Further, when we don’t have all of the information we are used to, we become more insecure about our place in the conversation. For example, delays in response from people we are communicating with can shape our opinion of those people in a negative way. A 2014 study showed that even a delay of 1.2 seconds over conferencing systems made people perceive the responder as less friendly or focused.

There is also the added pressure of having a camera, and potentially 12 other people, staring at you the entire time. During a normal meeting or trial, the spotlight isn’t on one person the entire day. That’s not to say that people don’t pay attention to you, but you’re not as aware of their gaze. Having everyone see you all the time forces you to perform constantly, which can be exhausting. (“The Reason Zoom Calls Drain Your Energy”, Manyu Jiang)

Science Supports my Position

A study was conducted in 2011 where researchers compared how trust was developed via telephone, video conferencing, and face-to-face interactions. They discovered, unsurprisingly, that trust was built much faster via in-person communication as compared to the other two forms.

Face-to-face > video conferencing > telephone

The reason face-to-face was better at building trust had to do with the information we get by communicating in-person. Specifically, researchers tied trust to eye contact and other body language. Video conferencing does not allow for eye contact, which can reduce participants’ trust levels significantly.

However, that’s not the end of the story. The researchers found that groups communicating via video conferencing could reach the same levels of cooperation as the face-to-face groups, but that it took several more rounds of the experiment to accomplish. They found that deception was high in early meetings, not because of a lack of desire to cooperate, but due to a lack of knowledge of the other participants’ intentions. We read intentions via physical clues like mutual gaze and posture, which can’t be experienced over a conferencing platform. (“Video Conferencing and Trust”, VSee; “Being There versus Seeing There: Trust via Video”, University of Michigan)

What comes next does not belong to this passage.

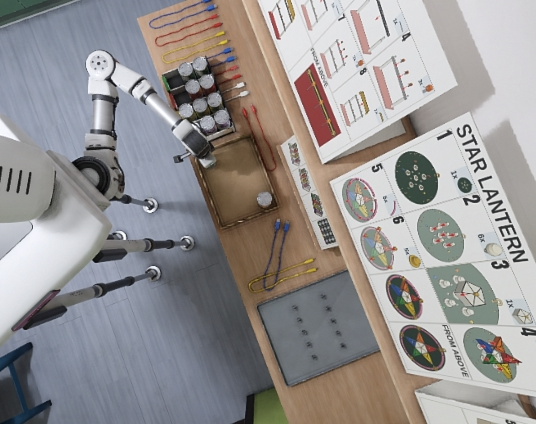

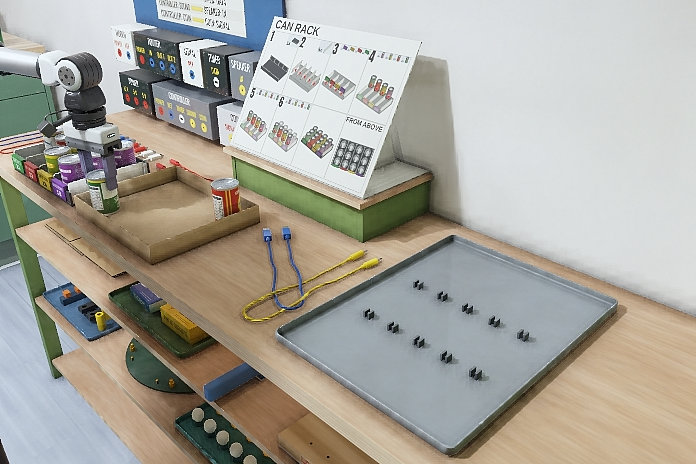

Zoom Trials are a Bad Idea

Convincing people to do anything requires trust. As attorneys, we develop trust with a judge or a jury over specific amounts of time that have been established over hundreds of years. I might see a judge a couple of times a week on various cases so I can develop trust with him or her over time. But juries are different. Our relationship is heavily regulated by the court. My concern is that the above studies show that we will need more time to build trust with a jury via video conferencing than we would have in-person. However, I doubt that any changes will be made to courtroom procedure to take this lack of trust from the jury into consideration.

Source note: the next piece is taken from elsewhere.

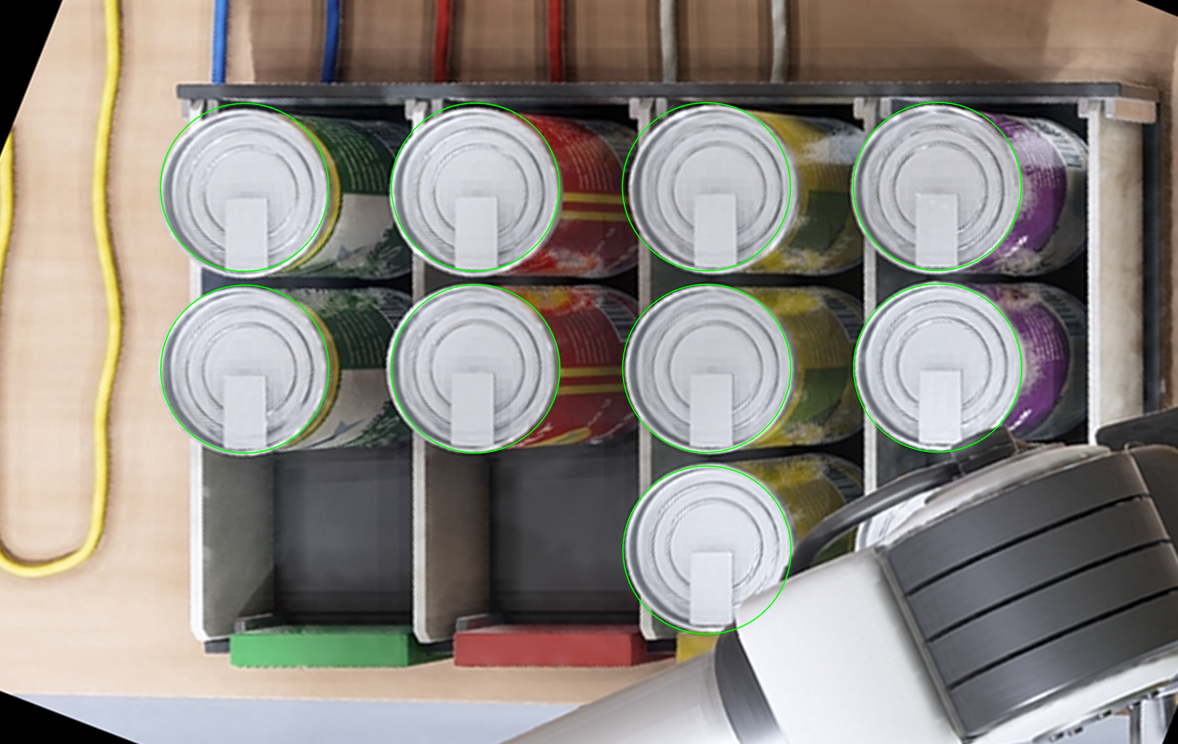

That, coupled with the fatigue that naturally occurs via video conferencing, will make jury trials extremely challenging. There is doubt that our world will adapt to our changing times, especially as more research is done into the use of video conferencing software. But until then, I don’t want my clients to be the test cases for this new form of lawyering.

Personally, I am recommending to all of my clients that we don’t conduct any trials via Zoom until we understand how to better argue our cases via this new medium.